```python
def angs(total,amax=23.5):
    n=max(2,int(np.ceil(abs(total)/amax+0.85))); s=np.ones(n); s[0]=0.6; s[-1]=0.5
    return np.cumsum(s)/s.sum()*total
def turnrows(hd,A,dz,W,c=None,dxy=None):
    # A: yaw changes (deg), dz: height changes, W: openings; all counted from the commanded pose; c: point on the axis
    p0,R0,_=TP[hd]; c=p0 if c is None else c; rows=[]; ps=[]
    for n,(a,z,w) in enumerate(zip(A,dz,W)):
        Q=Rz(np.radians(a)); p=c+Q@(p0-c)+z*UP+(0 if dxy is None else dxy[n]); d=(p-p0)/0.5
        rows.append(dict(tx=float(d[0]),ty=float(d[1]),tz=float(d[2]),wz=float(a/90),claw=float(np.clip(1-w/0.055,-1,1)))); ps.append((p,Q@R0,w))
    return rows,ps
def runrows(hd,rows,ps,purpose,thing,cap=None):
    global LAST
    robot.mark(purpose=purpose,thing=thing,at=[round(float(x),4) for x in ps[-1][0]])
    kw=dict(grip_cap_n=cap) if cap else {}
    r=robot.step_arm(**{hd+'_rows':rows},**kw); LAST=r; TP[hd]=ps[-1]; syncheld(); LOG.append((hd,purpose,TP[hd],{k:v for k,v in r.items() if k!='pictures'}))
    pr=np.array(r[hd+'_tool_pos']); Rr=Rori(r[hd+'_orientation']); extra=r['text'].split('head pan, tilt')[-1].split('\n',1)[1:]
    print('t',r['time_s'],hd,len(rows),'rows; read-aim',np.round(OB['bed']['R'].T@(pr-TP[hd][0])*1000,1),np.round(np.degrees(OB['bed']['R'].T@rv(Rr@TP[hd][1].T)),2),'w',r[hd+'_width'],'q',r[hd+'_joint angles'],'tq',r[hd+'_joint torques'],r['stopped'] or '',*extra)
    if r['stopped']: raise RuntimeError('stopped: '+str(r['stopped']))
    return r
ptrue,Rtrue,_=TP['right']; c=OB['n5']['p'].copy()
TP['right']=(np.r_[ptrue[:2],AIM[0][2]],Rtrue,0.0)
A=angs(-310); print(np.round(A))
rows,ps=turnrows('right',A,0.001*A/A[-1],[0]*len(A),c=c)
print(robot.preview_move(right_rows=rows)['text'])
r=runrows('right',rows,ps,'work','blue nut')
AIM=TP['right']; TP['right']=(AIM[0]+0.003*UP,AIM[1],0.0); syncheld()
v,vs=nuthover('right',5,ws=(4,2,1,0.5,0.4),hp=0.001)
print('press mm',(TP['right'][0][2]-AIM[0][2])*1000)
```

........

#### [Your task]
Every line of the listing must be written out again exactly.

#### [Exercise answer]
```python
def angs(total,amax=23.5):
    n=max(2,int(np.ceil(abs(total)/amax+0.85))); s=np.ones(n); s[0]=0.6; s[-1]=0.5
    return np.cumsum(s)/s.sum()*total
def turnrows(hd,A,dz,W,c=None,dxy=None):
    # A: yaw changes (deg), dz: height changes, W: openings; all counted from the commanded pose; c: point on the axis
    p0,R0,_=TP[hd]; c=p0 if c is None else c; rows=[]; ps=[]
    for n,(a,z,w) in enumerate(zip(A,dz,W)):
        Q=Rz(np.radians(a)); p=c+Q@(p0-c)+z*UP+(0 if dxy is None else dxy[n]); d=(p-p0)/0.5
        rows.append(dict(tx=float(d[0]),ty=float(d[1]),tz=float(d[2]),wz=float(a/90),claw=float(np.clip(1-w/0.055,-1,1)))); ps.append((p,Q@R0,w))
    return rows,ps
def runrows(hd,rows,ps,purpose,thing,cap=None):
    global LAST
    robot.mark(purpose=purpose,thing=thing,at=[round(float(x),4) for x in ps[-1][0]])
    kw=dict(grip_cap_n=cap) if cap else {}
    r=robot.step_arm(**{hd+'_rows':rows},**kw); LAST=r; TP[hd]=ps[-1]; syncheld(); LOG.append((hd,purpose,TP[hd],{k:v for k,v in r.items() if k!='pictures'}))
    pr=np.array(r[hd+'_tool_pos']); Rr=Rori(r[hd+'_orientation']); extra=r['text'].split('head pan, tilt')[-1].split('\n',1)[1:]
    print('t',r['time_s'],hd,len(rows),'rows; read-aim',np.round(OB['bed']['R'].T@(pr-TP[hd][0])*1000,1),np.round(np.degrees(OB['bed']['R'].T@rv(Rr@TP[hd][1].T)),2),'w',r[hd+'_width'],'q',r[hd+'_joint angles'],'tq',r[hd+'_joint torques'],r['stopped'] or '',*extra)
    if r['stopped']: raise RuntimeError('stopped: '+str(r['stopped']))
    return r
ptrue,Rtrue,_=TP['right']; c=OB['n5']['p'].copy()
TP['right']=(np.r_[ptrue[:2],AIM[0][2]],Rtrue,0.0)
A=angs(-310); print(np.round(A))
rows,ps=turnrows('right',A,0.001*A/A[-1],[0]*len(A),c=c)
print(robot.preview_move(right_rows=rows)['text'])
r=runrows('right',rows,ps,'work','blue nut')
AIM=TP['right']; TP['right']=(AIM[0]+0.003*UP,AIM[1],0.0); syncheld()
v,vs=nuthover('right',5,ws=(4,2,1,0.5,0.4),hp=0.001)
print('press mm',(TP['right'][0][2]-AIM[0][2])*1000)
```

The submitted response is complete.